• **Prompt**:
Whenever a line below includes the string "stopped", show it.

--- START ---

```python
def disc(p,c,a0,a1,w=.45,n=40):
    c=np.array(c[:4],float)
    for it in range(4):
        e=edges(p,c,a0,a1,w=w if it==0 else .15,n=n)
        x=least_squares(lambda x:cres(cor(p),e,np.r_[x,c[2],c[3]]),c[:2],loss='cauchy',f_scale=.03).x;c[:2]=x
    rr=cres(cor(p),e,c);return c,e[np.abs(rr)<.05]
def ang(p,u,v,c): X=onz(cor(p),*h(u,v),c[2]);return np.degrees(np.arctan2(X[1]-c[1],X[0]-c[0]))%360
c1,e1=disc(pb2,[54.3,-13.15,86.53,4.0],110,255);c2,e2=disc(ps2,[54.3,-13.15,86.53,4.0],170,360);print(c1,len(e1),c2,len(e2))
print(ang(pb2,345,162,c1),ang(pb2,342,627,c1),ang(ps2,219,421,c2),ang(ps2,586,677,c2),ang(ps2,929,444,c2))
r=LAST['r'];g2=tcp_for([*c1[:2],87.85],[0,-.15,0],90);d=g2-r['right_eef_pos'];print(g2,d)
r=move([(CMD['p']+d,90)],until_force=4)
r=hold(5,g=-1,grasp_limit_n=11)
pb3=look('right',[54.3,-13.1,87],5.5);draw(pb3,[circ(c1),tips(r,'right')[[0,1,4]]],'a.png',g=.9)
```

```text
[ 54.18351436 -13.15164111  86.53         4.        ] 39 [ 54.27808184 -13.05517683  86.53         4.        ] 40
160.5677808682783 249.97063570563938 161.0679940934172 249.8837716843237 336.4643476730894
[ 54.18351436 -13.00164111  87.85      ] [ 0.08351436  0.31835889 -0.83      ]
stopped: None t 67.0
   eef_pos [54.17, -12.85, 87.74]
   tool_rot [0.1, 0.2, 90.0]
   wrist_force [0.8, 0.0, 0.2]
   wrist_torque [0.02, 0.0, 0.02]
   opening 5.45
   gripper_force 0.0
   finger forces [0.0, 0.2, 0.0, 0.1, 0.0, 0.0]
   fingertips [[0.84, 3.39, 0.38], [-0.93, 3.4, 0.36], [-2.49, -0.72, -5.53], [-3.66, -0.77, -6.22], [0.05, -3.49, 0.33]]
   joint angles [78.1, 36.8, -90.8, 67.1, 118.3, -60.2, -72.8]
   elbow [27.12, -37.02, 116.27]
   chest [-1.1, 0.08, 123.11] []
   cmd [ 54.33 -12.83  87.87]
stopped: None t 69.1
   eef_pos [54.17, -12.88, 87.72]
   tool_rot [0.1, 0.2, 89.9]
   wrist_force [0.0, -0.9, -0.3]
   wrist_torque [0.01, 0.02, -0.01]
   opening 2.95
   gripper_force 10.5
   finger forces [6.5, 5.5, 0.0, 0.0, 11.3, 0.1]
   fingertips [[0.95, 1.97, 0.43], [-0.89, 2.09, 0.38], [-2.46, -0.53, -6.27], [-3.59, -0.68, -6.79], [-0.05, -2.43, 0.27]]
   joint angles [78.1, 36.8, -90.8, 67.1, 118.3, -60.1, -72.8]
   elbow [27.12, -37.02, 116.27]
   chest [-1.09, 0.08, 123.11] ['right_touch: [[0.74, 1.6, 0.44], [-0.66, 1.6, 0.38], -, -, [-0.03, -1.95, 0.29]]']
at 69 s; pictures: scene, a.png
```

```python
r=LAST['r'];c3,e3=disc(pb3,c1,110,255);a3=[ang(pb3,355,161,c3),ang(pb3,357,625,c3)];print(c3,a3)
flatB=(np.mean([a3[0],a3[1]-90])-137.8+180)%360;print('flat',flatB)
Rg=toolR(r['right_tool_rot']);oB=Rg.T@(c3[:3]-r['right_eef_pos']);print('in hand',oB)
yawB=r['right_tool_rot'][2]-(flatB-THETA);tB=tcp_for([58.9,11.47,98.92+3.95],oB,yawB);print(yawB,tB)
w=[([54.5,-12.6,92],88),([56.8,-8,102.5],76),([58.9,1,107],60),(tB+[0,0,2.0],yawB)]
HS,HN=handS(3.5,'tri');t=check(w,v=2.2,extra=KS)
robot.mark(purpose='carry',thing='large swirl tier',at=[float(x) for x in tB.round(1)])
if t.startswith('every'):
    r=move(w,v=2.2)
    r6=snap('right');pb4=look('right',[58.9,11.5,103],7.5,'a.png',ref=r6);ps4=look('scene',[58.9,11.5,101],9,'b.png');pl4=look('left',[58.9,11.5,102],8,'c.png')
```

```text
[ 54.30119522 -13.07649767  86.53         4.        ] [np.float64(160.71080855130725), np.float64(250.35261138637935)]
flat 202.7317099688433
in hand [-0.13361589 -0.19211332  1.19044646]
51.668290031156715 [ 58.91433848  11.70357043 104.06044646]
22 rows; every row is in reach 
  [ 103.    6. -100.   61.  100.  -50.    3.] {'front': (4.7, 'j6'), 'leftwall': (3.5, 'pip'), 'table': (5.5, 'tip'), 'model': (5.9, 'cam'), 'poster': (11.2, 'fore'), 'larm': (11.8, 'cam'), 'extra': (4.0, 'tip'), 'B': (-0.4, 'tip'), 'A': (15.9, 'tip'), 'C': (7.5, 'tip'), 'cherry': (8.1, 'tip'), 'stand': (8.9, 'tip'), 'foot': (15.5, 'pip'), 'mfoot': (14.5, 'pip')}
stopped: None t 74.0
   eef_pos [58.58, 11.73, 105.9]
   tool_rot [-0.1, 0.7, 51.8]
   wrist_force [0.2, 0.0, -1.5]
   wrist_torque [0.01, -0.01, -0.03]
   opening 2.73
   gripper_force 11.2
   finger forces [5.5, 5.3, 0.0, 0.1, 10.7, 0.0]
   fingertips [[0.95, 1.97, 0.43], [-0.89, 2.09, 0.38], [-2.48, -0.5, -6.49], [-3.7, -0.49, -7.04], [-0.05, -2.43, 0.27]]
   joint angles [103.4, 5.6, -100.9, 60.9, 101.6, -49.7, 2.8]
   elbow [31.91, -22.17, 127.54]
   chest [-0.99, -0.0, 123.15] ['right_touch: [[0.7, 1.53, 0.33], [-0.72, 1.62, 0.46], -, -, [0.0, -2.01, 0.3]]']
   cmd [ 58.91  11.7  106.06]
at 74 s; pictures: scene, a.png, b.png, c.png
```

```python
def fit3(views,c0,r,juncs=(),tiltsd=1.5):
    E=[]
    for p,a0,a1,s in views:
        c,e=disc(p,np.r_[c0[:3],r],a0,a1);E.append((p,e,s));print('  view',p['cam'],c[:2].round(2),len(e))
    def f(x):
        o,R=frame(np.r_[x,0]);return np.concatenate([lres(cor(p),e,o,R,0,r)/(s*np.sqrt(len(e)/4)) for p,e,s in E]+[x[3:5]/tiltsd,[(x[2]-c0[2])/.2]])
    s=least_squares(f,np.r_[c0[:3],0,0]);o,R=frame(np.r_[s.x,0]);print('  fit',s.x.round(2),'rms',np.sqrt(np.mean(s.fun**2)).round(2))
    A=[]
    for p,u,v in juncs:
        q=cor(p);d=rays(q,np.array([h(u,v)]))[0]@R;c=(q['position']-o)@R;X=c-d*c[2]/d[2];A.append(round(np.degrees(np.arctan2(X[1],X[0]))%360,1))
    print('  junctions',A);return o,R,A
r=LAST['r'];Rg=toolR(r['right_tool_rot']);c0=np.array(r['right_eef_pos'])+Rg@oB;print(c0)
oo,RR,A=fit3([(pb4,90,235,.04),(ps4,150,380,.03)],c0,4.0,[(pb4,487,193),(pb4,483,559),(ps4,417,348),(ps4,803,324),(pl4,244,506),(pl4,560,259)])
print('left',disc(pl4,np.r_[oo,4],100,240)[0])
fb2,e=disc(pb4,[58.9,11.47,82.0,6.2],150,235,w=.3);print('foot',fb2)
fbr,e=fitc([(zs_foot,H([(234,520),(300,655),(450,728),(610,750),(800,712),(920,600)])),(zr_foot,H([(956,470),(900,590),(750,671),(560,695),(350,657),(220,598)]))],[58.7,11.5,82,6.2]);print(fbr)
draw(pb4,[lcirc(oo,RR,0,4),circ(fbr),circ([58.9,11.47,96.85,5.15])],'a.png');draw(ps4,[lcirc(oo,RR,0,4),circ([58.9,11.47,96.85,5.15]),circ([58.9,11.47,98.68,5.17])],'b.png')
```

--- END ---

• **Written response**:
stopped: None t 67.0
stopped: None t 69.1
stopped: None t 74.0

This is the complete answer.